Media Terlalu Fokus ke Pilpres dan Cawapres, Masyarakat Acuh ke Pileg

Diterbitkan

-

Memontum Surabaya—Tahapan formal Pemilu 2019 serentak yang meliputi pemilihan presiden (pilpres) dan wakil presiden (wapres), anggota DPR serta DPD, telah resmi dimulai terhitung, sejak Minggu (23/9/2018)0dan akan berpuncak pada 17 April 2019 mendatang.

Namun ditengah euforia pesta demokrasi tersebut, diketahui masih menyisahakan keresahan dan kebingungan di benak masyarakat Indonesia. Berdasarkan rilis survei Pusat Penelitian Politik Lembaga Ilmu Pengetahuan Indonesia (LIPI) mengemukakan bahwa masyarakat atau publik masih banyak yang belum menentukan pilihan terhadap partai politik pilihan.
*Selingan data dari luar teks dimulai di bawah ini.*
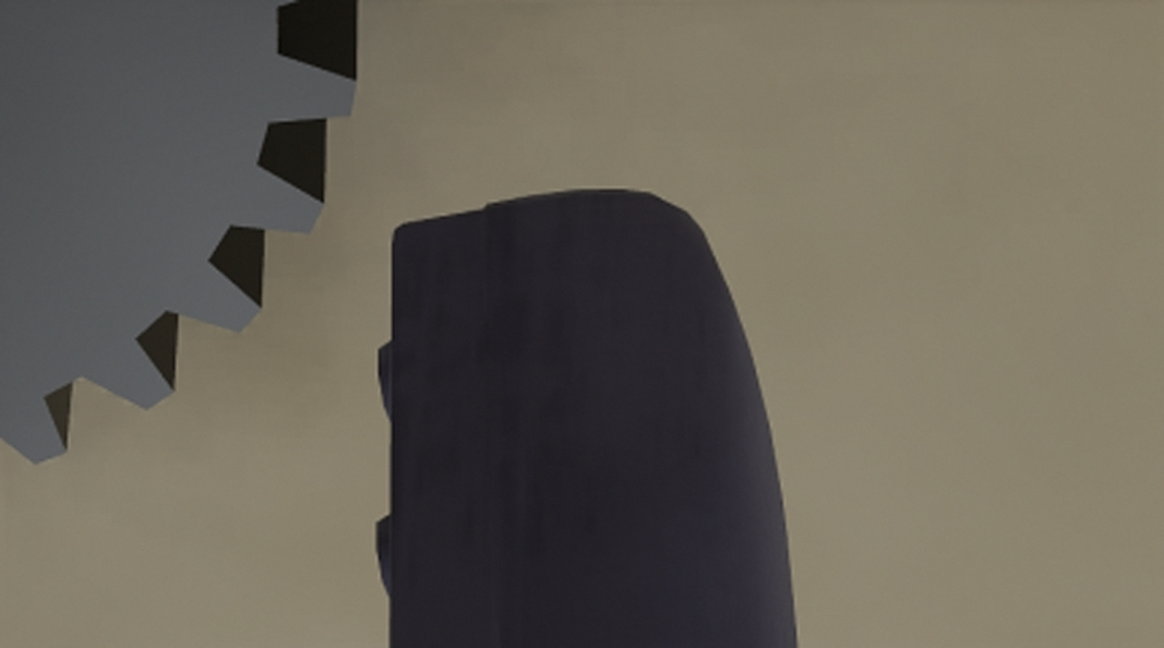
Sebanyak 26 persen masyarakat belum memilih atau menentukan partai politik

Agus Sudibyo, Direktur Eksekutif Indonesia New Media Watch memberikan pandangan terkait kebingungan yang melanda sebagian besar masyarakat Indonesia itu.

Agus menilai, masalah utamanya adalah, sampai hari ini di ruang media massa dan media sosial (medsos) yang dibahas cuma satu kartu suara. “Yakni media hanya berfokus pada pencoblosan Jokowi-Ma’ruf dan Prabowo-Sandi,” urainya ketika ditemui usai mengisi acara Menyongsong Pesta Demokrasi dan Bermartabat, yang diselenggaraka Fakultas Ilmu Sosial Politik (FISIP) Universitas Airlangga (Unair) Surabaya, Selasa (15/1/2019).

Advertisement

Bahkan ia menganggap media massa sangat jarang membahas calon legislatif tingkat RI maupun daerah kab/kota. Menurutnya ini menjadi persoalan serius, karena Indonesia akan mereduksi pemilu 2019 hanya berfokus pada capres dan cawapres. Padahal, memilih anggota DPR tidak kalah penting dari pada pilpres.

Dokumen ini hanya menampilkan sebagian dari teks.